Il faut généralement 10 ans pour qu’un polype passe d’inoffensif à cancéreux. Une étude de 2023 a montré que si une personne subit une coloscopie normale, la probabilité qu’elle développe un cancer colorectal sur 10 ans est extrêmement faible.
“Je pense que c’est rassurant et confirmant ce que nous avons découvert dans les études et les directives de pratique selon lesquelles un intervalle de 10 ans chez une personne ayant subi une coloscopie d’index normale est acceptable”, a déclaré Bresalier. “Les gens s’inquiètent parfois du fait que les 10 ans sont trop longs et que nous devrions peut-être le faire plus tôt.”

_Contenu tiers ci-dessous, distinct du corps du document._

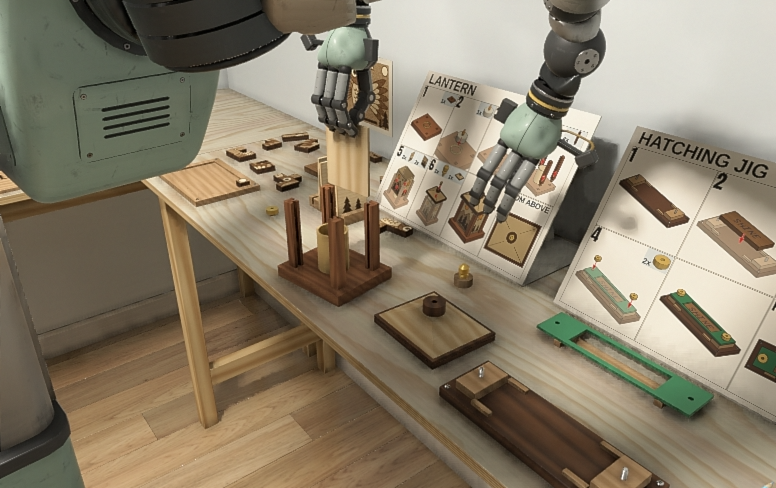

Il est important de noter que les chercheurs n’ont suivi que le moment où les participants à l’étude subissaient des coloscopies, et non le moment où ils effectuaient des tests de selles à domicile, comme les tests Cologuard et FIT.
Les analyses de selles peuvent être utiles aux personnes présentant un risque de complications liées à l’anesthésie ou à celles qui ne souhaitent pas de procédure invasive.

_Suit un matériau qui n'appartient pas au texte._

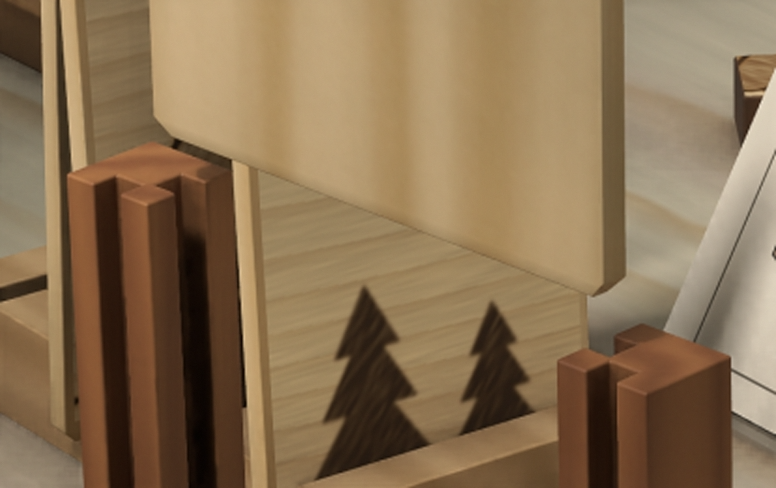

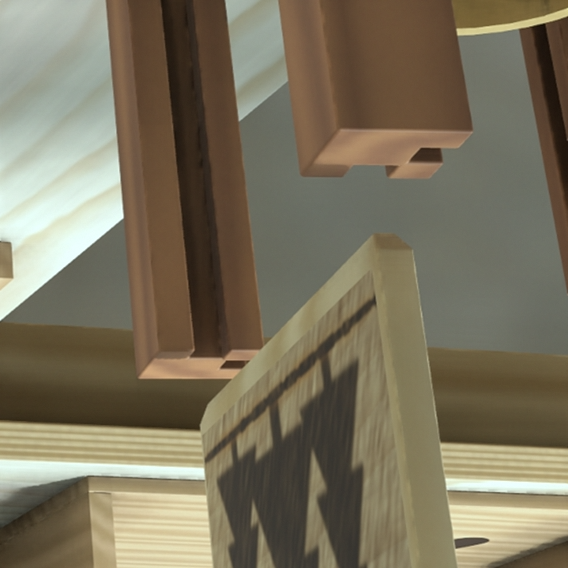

Fallah a déclaré que l’utilisation de tests de selles moins coûteux et non invasifs pourrait compléter un intervalle de dépistage de 15 ans pour aider à détecter un cas pour mille que son équipe estimait qu’un intervalle prolongé ne permettrait pas de détecter.
Cependant, ce n’est que lors d’une coloscopie qu’un médecin peut retirer les polypes pour prévenir le cancer colorectal. Bien que la plupart des analyses de selles et de sang actuelles soient suffisamment sensibles pour détecter un cancer, elles ne sont pas très efficaces pour détecter les polypes précancéreux.
En outre, Cologuard, un test populaire basé sur les selles aux États-Unis, présente un taux de faux positifs pouvant atteindre 13 %.Un résultat positif d’un test fécal peut conduire à des tomodensitogrammes et à d’autres tests coûteux qui pourraient nécessiter plus de ressources qu’une coloscopie initiale, a déclaré Bresalier.
“Mieux vaut faire n’importe quoi que ne rien faire”, a déclaré Bresalier. « La question est : quel est votre degré de tolérance à l’égard d’un test qui ne détectera pas tous les cancers et tous les polypes ?
Il n’est pas exclu qu’un intervalle prolongé soit sûr ou que des tests non invasifs pourraient un jour constituer un substitut adéquat à la coloscopie, a déclaré Bresalier. Pour l’instant, cependant, la recherche n’est pas encore suffisamment solide pour modifier les directives américaines.
“Un intervalle de 15 ans peut, en fin de compte, être une chose raisonnable à faire. Mais pour le moment, nous pouvons nous sentir à l’aise avec l’intervalle de 10 ans et regarder vers l’avenir pour voir qu’un intervalle plus long pourrait être raisonnable”, a déclaré Bresalier.
Ce que cela signifie pour vous
Les personnes présentant un risque moyen de cancer colorectal devraient commencer à se faire dépister à l’âge de 45 ans. Les personnes plus jeunes qui ont des antécédents familiaux ou des antécédents de maladie inflammatoire de l’intestin peuvent subir un dépistage plus jeune.